Empty “Next” Syndrome

Happy Mother’s Day to those who are mothers or have the kind of relationship with theirs where they can celebrate them. Happy Mother’s Day also to the newly pregnant. Two of my friends delivered that other form of joyous news today. It’s kind of an auspicious day to announce that, I guess. I wish them the best for the next stage of their lives, but I have to admit it makes me kind of sad for reasons that I keep telling myself make no real sense.

I look at a baby announcement or a Mother’s Day card and feel a kind of wistful, painful longing. I’m not the classic type of woman you’d expect to feel conflicted about anything to do with babies. I’m not single. I have a Partner who would make a great dad. I’m not infertile – or at least if I am I don’t know it yet. So, effectively, I’m Schrodinger’s fertile, and that’s good enough. I could stop my birth control tomorrow if I wanted to. And yet…

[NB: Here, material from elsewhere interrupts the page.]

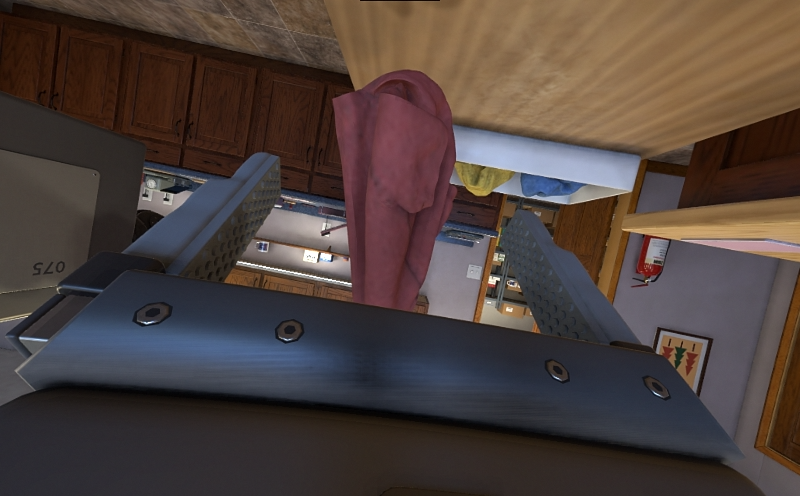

PTSD has as one of its many frustrating symptoms something called a sense of foreshortened future. Sometimes it expresses as a feeling that a person’s life will inexplicably be cut short. For me, though, it expresses solidly in the alternate type wherein I just never meet the same life milestones as others. For me, it means a kind of empty “next” syndrome. I could choose to start a family with my Partner at any time. And yet…

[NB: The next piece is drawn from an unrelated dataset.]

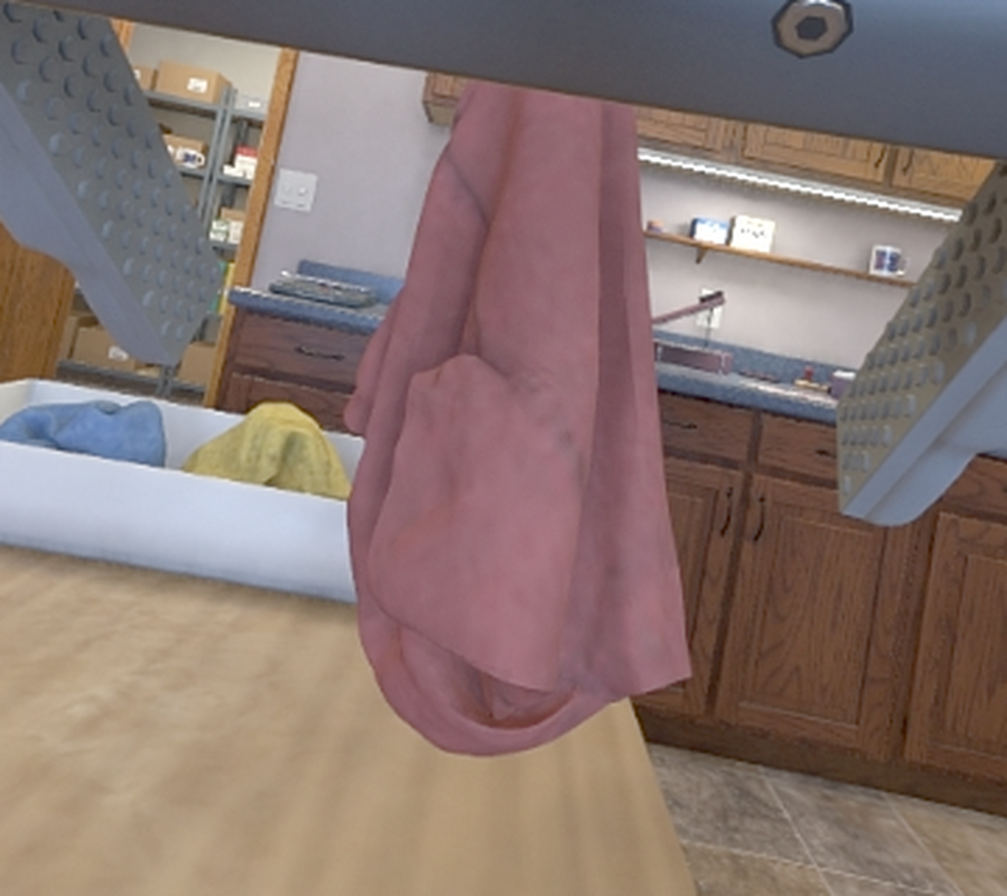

And yet how can I contemplate a child in the midst of continuous trauma? How can I think about dealing with the 9th Circle of Hell on a Tuesday, going to work on Wednesday – and caring for a child 24/7 to boot? How can I think about what would happen if somehow the underlying situation that caused this ongoing trauma somehow happened again in the next generation?

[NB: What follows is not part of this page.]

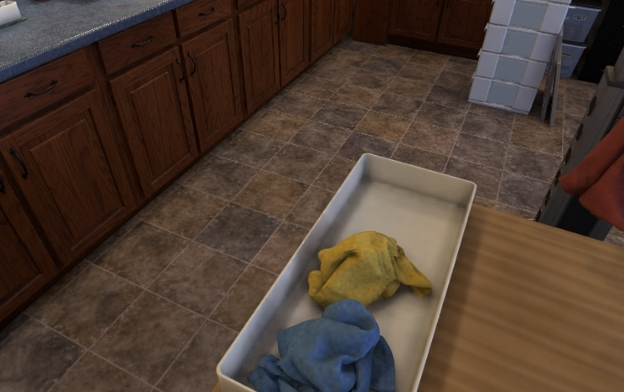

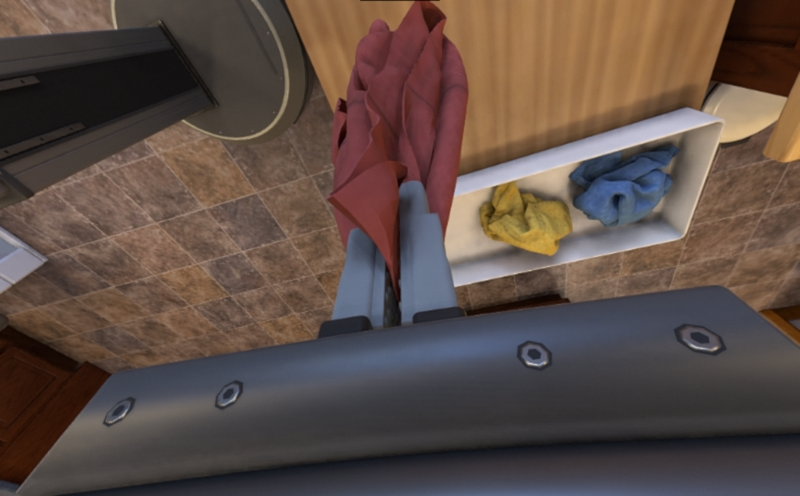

Can a person who still hasn’t been able to leave trauma safely in the past really be said to have a sense of foreshortened future? Or at what point is her future actually and legitimately foreshortened? At what point are certain things in life no longer viable options for her? Folks with ADHD are known to be time blind. Did I, as a result, maybe just miss the moment wherein my chance for a normal life passed me by? Did I miss that I really don’t have a future at all because the future is also the present is also the past? The trauma has never sequestered itself neatly in the past, so why shouldn’t it infect the future?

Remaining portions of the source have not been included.